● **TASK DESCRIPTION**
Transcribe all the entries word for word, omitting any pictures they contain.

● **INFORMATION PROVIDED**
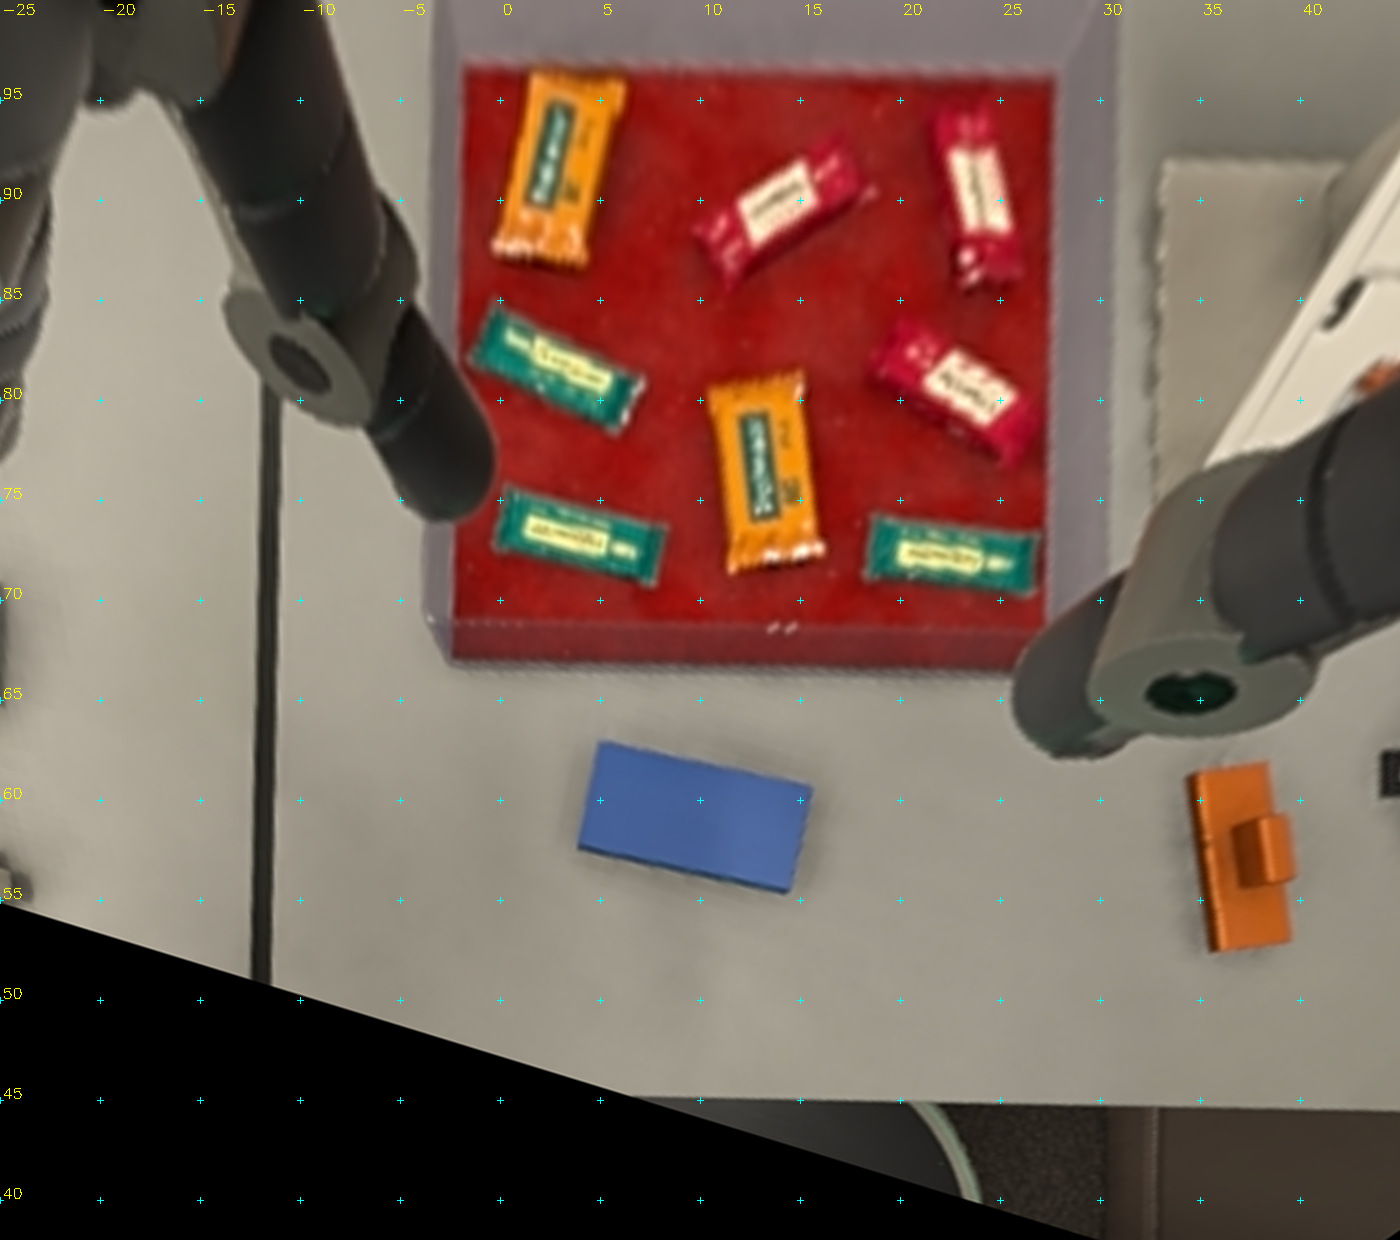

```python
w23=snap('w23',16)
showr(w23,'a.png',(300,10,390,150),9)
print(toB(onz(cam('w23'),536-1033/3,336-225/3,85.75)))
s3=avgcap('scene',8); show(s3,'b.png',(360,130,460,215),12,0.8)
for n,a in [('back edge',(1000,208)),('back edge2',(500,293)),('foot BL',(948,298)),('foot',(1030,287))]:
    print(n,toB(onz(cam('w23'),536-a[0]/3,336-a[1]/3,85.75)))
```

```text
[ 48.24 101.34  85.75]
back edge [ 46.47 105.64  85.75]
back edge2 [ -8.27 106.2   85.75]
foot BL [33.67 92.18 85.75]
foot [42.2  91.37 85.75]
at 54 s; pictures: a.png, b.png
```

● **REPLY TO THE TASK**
```python
w23=snap('w23',16)
showr(w23,'a.png',(300,10,390,150),9)
print(toB(onz(cam('w23'),536-1033/3,336-225/3,85.75)))
s3=avgcap('scene',8); show(s3,'b.png',(360,130,460,215),12,0.8)
for n,a in [('back edge',(1000,208)),('back edge2',(500,293)),('foot BL',(948,298)),('foot',(1030,287))]:
    print(n,toB(onz(cam('w23'),536-a[0]/3,336-a[1]/3,85.75)))
```

```text
[ 48.24 101.34  85.75]
back edge [ 46.47 105.64  85.75]
back edge2 [ -8.27 106.2   85.75]
foot BL [33.67 92.18 85.75]
foot [42.2  91.37 85.75]
at 54 s; pictures: a.png, b.png
```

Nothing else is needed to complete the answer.